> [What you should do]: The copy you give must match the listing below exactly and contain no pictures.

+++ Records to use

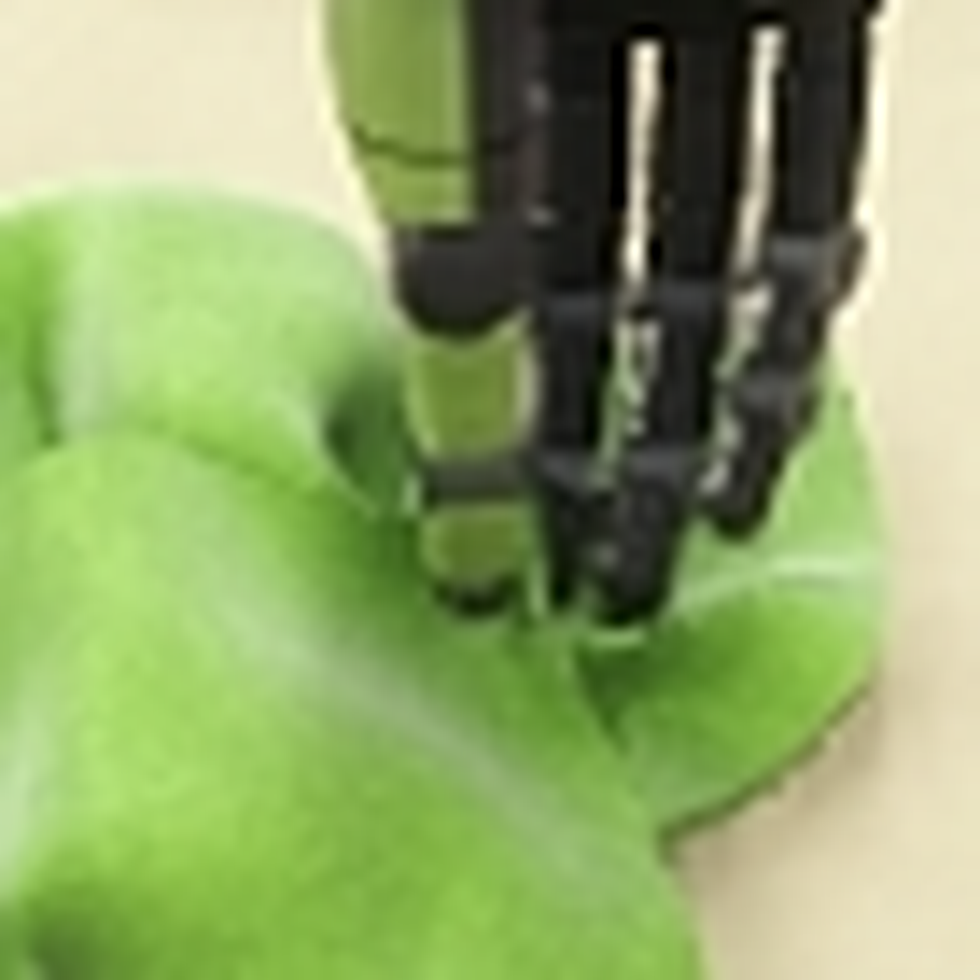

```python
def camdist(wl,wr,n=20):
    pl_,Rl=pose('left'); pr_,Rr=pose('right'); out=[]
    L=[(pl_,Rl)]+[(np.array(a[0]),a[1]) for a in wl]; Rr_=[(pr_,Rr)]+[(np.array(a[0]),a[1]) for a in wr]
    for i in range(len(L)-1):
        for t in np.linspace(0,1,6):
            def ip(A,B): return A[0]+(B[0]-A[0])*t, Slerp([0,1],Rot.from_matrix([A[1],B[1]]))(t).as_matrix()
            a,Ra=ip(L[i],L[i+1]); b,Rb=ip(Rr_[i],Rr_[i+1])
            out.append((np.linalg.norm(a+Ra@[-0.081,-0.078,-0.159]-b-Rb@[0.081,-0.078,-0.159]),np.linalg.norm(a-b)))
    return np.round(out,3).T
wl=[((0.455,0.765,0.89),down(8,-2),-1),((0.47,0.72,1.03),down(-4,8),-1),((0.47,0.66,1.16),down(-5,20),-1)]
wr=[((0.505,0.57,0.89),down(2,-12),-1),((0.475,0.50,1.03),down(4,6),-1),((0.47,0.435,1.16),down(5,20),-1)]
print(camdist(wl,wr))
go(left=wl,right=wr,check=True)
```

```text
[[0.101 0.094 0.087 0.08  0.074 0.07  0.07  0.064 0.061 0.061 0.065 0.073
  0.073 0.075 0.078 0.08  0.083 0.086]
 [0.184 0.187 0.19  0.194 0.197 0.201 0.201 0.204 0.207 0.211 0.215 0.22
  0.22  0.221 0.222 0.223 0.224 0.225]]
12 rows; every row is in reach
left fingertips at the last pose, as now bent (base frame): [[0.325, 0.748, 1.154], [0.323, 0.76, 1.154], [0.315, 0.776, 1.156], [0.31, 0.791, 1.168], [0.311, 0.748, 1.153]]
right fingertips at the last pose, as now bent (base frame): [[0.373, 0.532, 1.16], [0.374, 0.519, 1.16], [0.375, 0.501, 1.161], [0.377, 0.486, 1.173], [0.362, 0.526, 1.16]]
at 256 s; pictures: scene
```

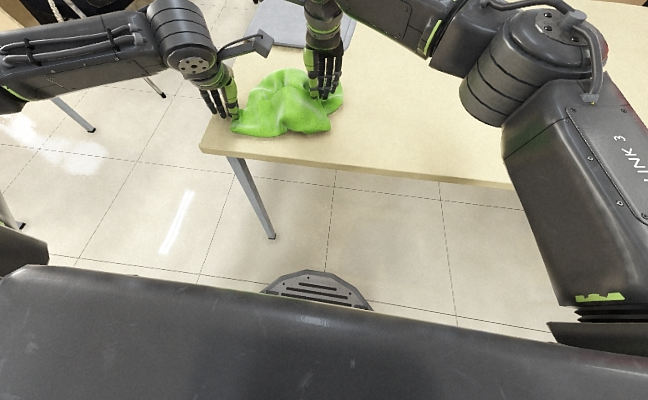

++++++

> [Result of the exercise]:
```python
def camdist(wl,wr,n=20):
    pl_,Rl=pose('left'); pr_,Rr=pose('right'); out=[]
    L=[(pl_,Rl)]+[(np.array(a[0]),a[1]) for a in wl]; Rr_=[(pr_,Rr)]+[(np.array(a[0]),a[1]) for a in wr]
    for i in range(len(L)-1):
        for t in np.linspace(0,1,6):
            def ip(A,B): return A[0]+(B[0]-A[0])*t, Slerp([0,1],Rot.from_matrix([A[1],B[1]]))(t).as_matrix()
            a,Ra=ip(L[i],L[i+1]); b,Rb=ip(Rr_[i],Rr_[i+1])
            out.append((np.linalg.norm(a+Ra@[-0.081,-0.078,-0.159]-b-Rb@[0.081,-0.078,-0.159]),np.linalg.norm(a-b)))
    return np.round(out,3).T
wl=[((0.455,0.765,0.89),down(8,-2),-1),((0.47,0.72,1.03),down(-4,8),-1),((0.47,0.66,1.16),down(-5,20),-1)]
wr=[((0.505,0.57,0.89),down(2,-12),-1),((0.475,0.50,1.03),down(4,6),-1),((0.47,0.435,1.16),down(5,20),-1)]
print(camdist(wl,wr))
go(left=wl,right=wr,check=True)
```

```text
[[0.101 0.094 0.087 0.08  0.074 0.07  0.07  0.064 0.061 0.061 0.065 0.073
  0.073 0.075 0.078 0.08  0.083 0.086]
 [0.184 0.187 0.19  0.194 0.197 0.201 0.201 0.204 0.207 0.211 0.215 0.22
  0.22  0.221 0.222 0.223 0.224 0.225]]
12 rows; every row is in reach
left fingertips at the last pose, as now bent (base frame): [[0.325, 0.748, 1.154], [0.323, 0.76, 1.154], [0.315, 0.776, 1.156], [0.31, 0.791, 1.168], [0.311, 0.748, 1.153]]
right fingertips at the last pose, as now bent (base frame): [[0.373, 0.532, 1.16], [0.374, 0.519, 1.16], [0.375, 0.501, 1.161], [0.377, 0.486, 1.173], [0.362, 0.526, 1.16]]
at 256 s; pictures: scene
```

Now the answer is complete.